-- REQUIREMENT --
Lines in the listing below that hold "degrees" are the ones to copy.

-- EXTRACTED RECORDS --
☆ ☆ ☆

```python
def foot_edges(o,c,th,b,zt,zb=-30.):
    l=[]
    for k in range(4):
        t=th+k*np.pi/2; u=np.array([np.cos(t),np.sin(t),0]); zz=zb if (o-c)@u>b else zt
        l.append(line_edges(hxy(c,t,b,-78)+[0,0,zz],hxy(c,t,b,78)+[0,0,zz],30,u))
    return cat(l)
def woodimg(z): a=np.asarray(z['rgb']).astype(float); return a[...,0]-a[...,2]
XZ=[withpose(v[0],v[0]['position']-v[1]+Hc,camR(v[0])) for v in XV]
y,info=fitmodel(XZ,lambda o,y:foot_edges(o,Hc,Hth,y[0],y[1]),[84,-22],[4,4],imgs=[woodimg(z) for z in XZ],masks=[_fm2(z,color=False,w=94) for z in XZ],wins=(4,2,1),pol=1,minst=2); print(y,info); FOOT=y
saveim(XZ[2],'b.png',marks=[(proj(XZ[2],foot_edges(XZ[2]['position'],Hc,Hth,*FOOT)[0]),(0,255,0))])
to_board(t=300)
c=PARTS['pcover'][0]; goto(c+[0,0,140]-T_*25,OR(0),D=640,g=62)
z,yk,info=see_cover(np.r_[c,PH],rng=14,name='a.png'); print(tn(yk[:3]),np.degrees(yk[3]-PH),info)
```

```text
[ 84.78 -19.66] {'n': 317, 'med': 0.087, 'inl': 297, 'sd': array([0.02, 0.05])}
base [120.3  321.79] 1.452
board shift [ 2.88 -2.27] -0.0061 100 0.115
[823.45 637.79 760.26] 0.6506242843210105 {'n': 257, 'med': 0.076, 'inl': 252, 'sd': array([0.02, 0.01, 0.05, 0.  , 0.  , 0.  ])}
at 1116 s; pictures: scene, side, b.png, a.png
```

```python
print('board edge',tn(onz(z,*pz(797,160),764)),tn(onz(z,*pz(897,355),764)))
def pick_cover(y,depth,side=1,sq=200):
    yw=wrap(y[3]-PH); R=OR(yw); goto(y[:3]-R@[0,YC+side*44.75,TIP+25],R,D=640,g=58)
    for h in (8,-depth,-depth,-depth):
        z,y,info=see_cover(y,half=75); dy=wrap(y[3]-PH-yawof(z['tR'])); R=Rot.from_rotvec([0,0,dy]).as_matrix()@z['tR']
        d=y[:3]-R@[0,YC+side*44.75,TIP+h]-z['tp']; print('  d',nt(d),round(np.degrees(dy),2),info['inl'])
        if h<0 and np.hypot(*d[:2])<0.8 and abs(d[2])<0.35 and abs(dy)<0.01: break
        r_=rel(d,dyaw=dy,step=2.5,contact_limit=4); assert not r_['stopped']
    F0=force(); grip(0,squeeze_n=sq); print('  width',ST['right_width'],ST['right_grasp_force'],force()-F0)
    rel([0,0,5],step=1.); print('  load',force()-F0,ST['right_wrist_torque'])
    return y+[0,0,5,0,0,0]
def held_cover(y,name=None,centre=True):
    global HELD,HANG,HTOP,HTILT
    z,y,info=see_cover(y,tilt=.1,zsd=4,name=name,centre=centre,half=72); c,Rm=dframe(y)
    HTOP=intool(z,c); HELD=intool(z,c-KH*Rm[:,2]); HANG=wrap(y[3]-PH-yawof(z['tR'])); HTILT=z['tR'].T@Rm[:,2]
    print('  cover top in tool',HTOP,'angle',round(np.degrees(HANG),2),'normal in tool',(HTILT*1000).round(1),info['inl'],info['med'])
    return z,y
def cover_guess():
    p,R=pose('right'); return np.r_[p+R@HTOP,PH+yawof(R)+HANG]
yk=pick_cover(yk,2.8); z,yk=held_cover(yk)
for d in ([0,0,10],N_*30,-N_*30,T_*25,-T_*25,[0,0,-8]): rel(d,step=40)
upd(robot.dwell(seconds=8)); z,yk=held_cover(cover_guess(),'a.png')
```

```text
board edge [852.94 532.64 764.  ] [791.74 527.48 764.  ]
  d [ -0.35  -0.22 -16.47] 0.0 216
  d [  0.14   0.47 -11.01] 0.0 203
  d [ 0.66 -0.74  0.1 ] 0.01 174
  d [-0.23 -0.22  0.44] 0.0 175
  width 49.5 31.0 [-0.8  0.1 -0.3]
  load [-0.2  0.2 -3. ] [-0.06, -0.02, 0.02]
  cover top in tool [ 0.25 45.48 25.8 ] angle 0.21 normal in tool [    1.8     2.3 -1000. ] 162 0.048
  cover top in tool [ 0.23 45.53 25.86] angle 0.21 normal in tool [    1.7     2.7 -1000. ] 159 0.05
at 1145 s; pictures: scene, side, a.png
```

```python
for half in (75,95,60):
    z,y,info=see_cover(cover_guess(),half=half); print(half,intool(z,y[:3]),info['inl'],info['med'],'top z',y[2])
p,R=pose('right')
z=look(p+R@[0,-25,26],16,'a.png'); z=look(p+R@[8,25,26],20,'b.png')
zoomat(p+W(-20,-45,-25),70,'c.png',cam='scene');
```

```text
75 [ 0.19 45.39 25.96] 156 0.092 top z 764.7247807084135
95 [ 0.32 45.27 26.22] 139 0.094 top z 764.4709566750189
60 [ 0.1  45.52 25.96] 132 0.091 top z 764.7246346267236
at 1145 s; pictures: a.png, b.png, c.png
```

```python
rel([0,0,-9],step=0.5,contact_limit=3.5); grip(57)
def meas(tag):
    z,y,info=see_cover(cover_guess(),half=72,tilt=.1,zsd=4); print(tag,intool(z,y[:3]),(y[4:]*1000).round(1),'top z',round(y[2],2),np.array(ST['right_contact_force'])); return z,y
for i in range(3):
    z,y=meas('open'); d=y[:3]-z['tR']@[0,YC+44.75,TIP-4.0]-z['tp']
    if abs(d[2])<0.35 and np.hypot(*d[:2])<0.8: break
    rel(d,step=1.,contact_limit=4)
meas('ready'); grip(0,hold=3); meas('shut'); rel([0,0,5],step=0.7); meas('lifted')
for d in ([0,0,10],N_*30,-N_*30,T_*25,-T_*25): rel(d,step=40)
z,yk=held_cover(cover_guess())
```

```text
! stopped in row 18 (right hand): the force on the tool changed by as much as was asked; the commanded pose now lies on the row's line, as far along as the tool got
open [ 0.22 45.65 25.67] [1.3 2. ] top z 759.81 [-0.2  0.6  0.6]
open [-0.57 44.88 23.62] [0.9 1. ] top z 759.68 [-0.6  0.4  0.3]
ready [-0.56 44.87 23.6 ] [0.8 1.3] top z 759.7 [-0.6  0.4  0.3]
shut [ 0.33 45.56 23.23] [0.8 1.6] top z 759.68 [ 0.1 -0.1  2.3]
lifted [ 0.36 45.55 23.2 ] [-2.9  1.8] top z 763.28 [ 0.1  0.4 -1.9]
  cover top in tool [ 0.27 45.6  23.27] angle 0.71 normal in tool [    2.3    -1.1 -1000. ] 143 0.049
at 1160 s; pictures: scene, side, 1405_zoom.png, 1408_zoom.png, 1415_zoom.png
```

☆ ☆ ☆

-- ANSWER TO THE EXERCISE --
z,yk,info=see_cover(np.r_[c,PH],rng=14,name='a.png'); print(tn(yk[:3]),np.degrees(yk[3]-PH),info)
        d=y[:3]-R@[0,YC+side*44.75,TIP+h]-z['tp']; print('  d',nt(d),round(np.degrees(dy),2),info['inl'])
    print('  cover top in tool',HTOP,'angle',round(np.degrees(HANG),2),'normal in tool',(HTILT*1000).round(1),info['inl'],info['med'])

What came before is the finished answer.